City Hall is shuttered. The mayor has a key but won't let the City Council in. And one of the city's last remaining employees left Friday.

In other words, it's been a typical week in Lakeland, the east metro burg where Mayor Richard Glasgow and the City Council have been at odds for much of the year.

The latest flare-up, over a special meeting scheduled for Friday, had Glasgow refusing to unlock City Hall after he alleged that the council didn't properly post a meeting notice.

Even after the city attorney told him that everything was done correctly, Glasgow stuck to his views and told a reporter that the city could face a pricey lawsuit for violating the state's Open Meeting Law. In fact, the mayor added, he would file the complaint himself if the council met.

The agenda for Friday's meeting included finding an interim city clerk, according to Council Member Joseph Paiement, to replace the last clerk who left earlier this month.

The council also wanted the mayor to turn over the keys to City Hall.

Glasgow "sort of treats City Hall as if it were his own home," Paiement said. "He has cameras on it so he could watch it; he's the only one who could enter it."

As unusual as it sounds, the standoff among Lakeland's elected leaders is nothing new for the 2,000 residents of this city, nestled on the St. Croix River.

The fighting began last year when a handful of citizens questioned Glasgow's decision to appoint Council Member Jim Stanton as both director of public works and planning and zoning administrator. Those city positions were part time but paid hourly wages worth far more than council service.

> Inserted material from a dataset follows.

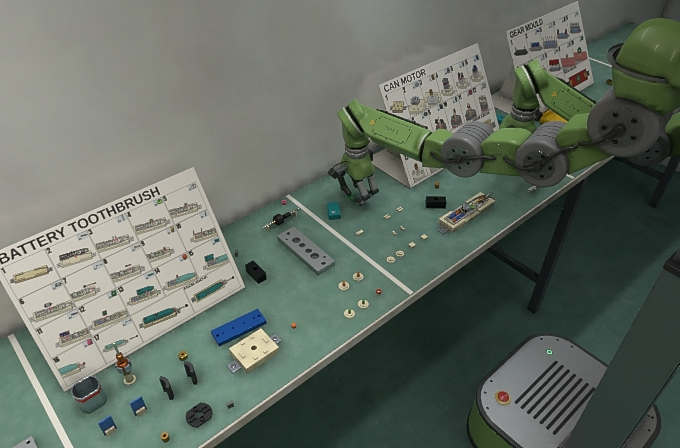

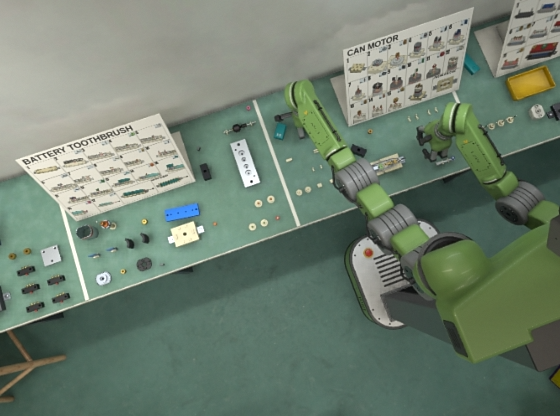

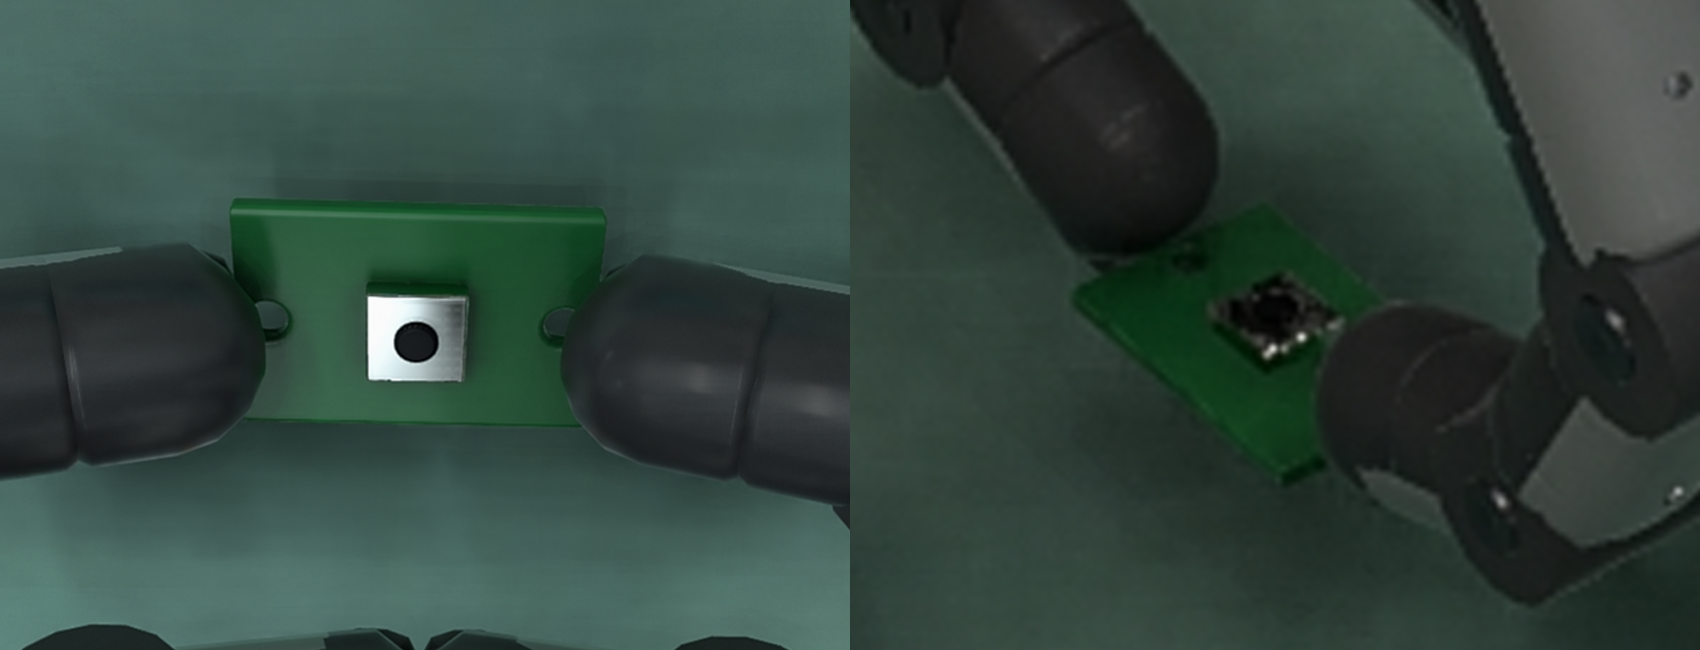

Stanton resigned from the City Council in February. Since then, Glasgow and the council have feuded over how to fill council vacancies.

A second council member resigned in May, and it wasn't until a June meeting — which Glasgow did not attend — that the council filled the open seats with Michael Thron and Lisa LaRoque Williams, both of whom had questioned Stanton's arrangements with the mayor. Not surprisingly, Glasgow said their appointments weren't valid.

Among Lakeland's other battlefronts: Some 300 residents have called for an audit of city finances; the League of Minnesota Cities hosted a mediation session between the mayor and the council this spring, to no avail; and Glasgow created a website for the city, cityoflakeland.us, over the objections of the city attorney who pointed out that the city already had a website at ci.lakeland.mn.us.

Social media has been rife with insinuations that Glasgow, who was a vocal opponent of a new city hall that was under construction in 2016, knew something about the arson fire that destroyed it days after he was elected to his first term as mayor.

Glasgow himself said he was visited by arson investigators and showed them security footage taken by cameras inside and outside of his house to prove he was at home the night of the fire.

Meanwhile, City Hall has gone dark. The city has hired vendors to handle city functions: Swanson Haskamp Consulting of St. Paul has zoning and planning services, a private engineering firm has helped with street maintenance, and CarlsonSV, an accounting firm based in Amery, Wis., has taken over bookkeeping services, according to Paiement.

"As of this morning, as of 8 o'clock, we have no staff," Glasgow said Friday, Stanton's last day on the job as public works director. The mayor said employees had all left because of a hostile work environment. He blamed the City Council and "a person from another city" who he said was responsible for "just about everything that's going on" but couldn't name for fear of a lawsuit.

Paiement said he's known Glasgow as a neighbor for a long time and sometimes wonders if he shouldn't just wander over to the mayor's house to make peace. "I'm still hoping he'll come around and do what's right," he said.

At the same time, Paiement said that if Glasgow doesn't comply with directives from council members, they might have to sue him.

"We can't continue to function like this," he said.

Glasgow said he shoulders no blame for Lakeland's leadership woes.

"None of it. Zero," he said. "Every day I wake up and I say I'm just going to resign, and these people start e-mailing me and calling me saying, 'Please don't. Please don't, Mr. Mayor.'

"They're even at the point now where they're asking me to run again next year. They say if I leave, the city will fail immediately."